Step four: test, then submit to the stores
Before launch, the app is tested on real devices to catch anything that breaks. Then it goes to Apple's App Store and Google Play for review — Apple in particular checks every app before it goes live. This needs an Apple Developer account (£79/year) and a Google Play account (a one-off £20). Apple's review can take a day or a few, so build in a little time. A developer who has shipped apps before knows how to get through review without nasty surprises.
Step five: launch and improve
Getting live is the start, not the finish. The apps that succeed keep improving — adding the features real users ask for, fixing issues, and staying current as phones change. This is why ongoing support matters, and why productised apps like Brightray's loyalty app roll hosting, updates and support into a simple £99/month.
Funding it when you have no big budget
Here is the part that stops many people: the money. Not everyone has £20,000 sitting ready. There are honest routes through it:
- Start productised. If your idea fits a proven platform, you launch for hundreds rather than tens of thousands, and prove it works before spending more.
- Build an MVP first. Spend a little to test the core idea, then reinvest what it earns.
- Revenue share. For startups and founders, Brightray offers revenue-share deals — we build the app and share in its success, so you are not paying the whole cost up front. It aligns everyone: the app has to actually work for both of us.
Brightray also handles confidential, NDA-first builds if your idea needs protecting before it is public.
The honest bottom line
From idea to App Store is a clear path: shape it, build the smallest useful version, test it, submit it, launch and improve. Keep the first version small, spend as little as you can to prove the idea, and use an MVP or a revenue-share deal if the budget is tight. The biggest mistake is building the whole dream before you know anyone wants it.

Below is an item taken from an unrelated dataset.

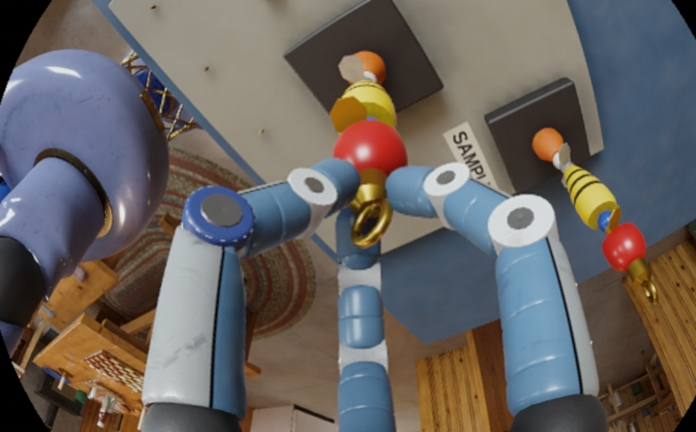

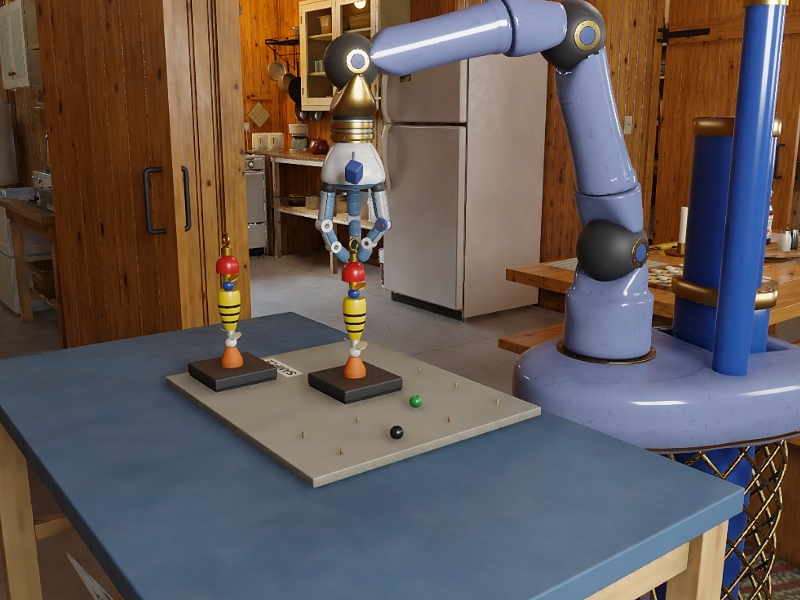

Got an idea and want to know the honest path to launch — and how to fund it? Message Brightray on WhatsApp at 07977 785345.
Asked and answered.
How do I get my app idea built?+
Follow five steps: shape the idea down to the one problem it solves, build an MVP (the simplest useful version), test it on real devices, submit it to Apple's App Store and Google Play for review, then launch and keep improving. Costs run from around £995 productised to £20,000+ bespoke.
What is an MVP and why start with one?+
An MVP — minimum viable product — is the simplest version of your app that does the main job and nothing else. Starting with one saves money and heartache: you test the idea with real users before spending £20,000-plus, then invest in what actually works.
How can I build an app with no budget?+
Start productised so you launch for hundreds rather than tens of thousands, build an MVP first and reinvest what it earns, or use a revenue-share deal. Brightray offers revenue share for startups — we build the app and share in its success, so you are not paying the whole cost up front.